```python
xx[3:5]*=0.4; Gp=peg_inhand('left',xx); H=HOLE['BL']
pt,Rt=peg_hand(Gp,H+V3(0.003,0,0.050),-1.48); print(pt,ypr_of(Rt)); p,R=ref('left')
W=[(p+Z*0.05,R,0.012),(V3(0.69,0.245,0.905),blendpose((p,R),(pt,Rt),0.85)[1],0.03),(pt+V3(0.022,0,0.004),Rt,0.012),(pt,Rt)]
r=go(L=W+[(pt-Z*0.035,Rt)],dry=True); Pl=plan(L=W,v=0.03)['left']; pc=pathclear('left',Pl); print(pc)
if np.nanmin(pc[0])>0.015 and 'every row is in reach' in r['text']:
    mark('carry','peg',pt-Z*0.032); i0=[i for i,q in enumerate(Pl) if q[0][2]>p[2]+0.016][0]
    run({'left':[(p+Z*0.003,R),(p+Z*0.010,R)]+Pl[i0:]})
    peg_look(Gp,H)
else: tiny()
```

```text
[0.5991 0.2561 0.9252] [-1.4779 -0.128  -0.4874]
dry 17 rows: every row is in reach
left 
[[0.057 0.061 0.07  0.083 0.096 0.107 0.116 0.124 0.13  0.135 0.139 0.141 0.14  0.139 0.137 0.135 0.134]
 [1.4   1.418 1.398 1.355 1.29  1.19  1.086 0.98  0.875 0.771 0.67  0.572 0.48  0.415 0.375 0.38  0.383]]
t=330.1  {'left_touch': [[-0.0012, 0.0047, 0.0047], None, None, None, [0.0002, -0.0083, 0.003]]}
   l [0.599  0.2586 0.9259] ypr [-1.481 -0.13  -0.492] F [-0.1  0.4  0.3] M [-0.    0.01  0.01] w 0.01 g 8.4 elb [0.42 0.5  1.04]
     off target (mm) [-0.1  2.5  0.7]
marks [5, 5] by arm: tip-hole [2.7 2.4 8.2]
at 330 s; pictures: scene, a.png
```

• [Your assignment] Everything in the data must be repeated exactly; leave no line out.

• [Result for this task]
```python
xx[3:5]*=0.4; Gp=peg_inhand('left',xx); H=HOLE['BL']
pt,Rt=peg_hand(Gp,H+V3(0.003,0,0.050),-1.48); print(pt,ypr_of(Rt)); p,R=ref('left')
W=[(p+Z*0.05,R,0.012),(V3(0.69,0.245,0.905),blendpose((p,R),(pt,Rt),0.85)[1],0.03),(pt+V3(0.022,0,0.004),Rt,0.012),(pt,Rt)]
r=go(L=W+[(pt-Z*0.035,Rt)],dry=True); Pl=plan(L=W,v=0.03)['left']; pc=pathclear('left',Pl); print(pc)
if np.nanmin(pc[0])>0.015 and 'every row is in reach' in r['text']:
    mark('carry','peg',pt-Z*0.032); i0=[i for i,q in enumerate(Pl) if q[0][2]>p[2]+0.016][0]
    run({'left':[(p+Z*0.003,R),(p+Z*0.010,R)]+Pl[i0:]})
    peg_look(Gp,H)
else: tiny()
```

```text
[0.5991 0.2561 0.9252] [-1.4779 -0.128  -0.4874]
dry 17 rows: every row is in reach
left 
[[0.057 0.061 0.07  0.083 0.096 0.107 0.116 0.124 0.13  0.135 0.139 0.141 0.14  0.139 0.137 0.135 0.134]
 [1.4   1.418 1.398 1.355 1.29  1.19  1.086 0.98  0.875 0.771 0.67  0.572 0.48  0.415 0.375 0.38  0.383]]
t=330.1  {'left_touch': [[-0.0012, 0.0047, 0.0047], None, None, None, [0.0002, -0.0083, 0.003]]}
   l [0.599  0.2586 0.9259] ypr [-1.481 -0.13  -0.492] F [-0.1  0.4  0.3] M [-0.    0.01  0.01] w 0.01 g 8.4 elb [0.42 0.5  1.04]
     off target (mm) [-0.1  2.5  0.7]
marks [5, 5] by arm: tip-hole [2.7 2.4 8.2]
at 330 s; pictures: scene, a.png
```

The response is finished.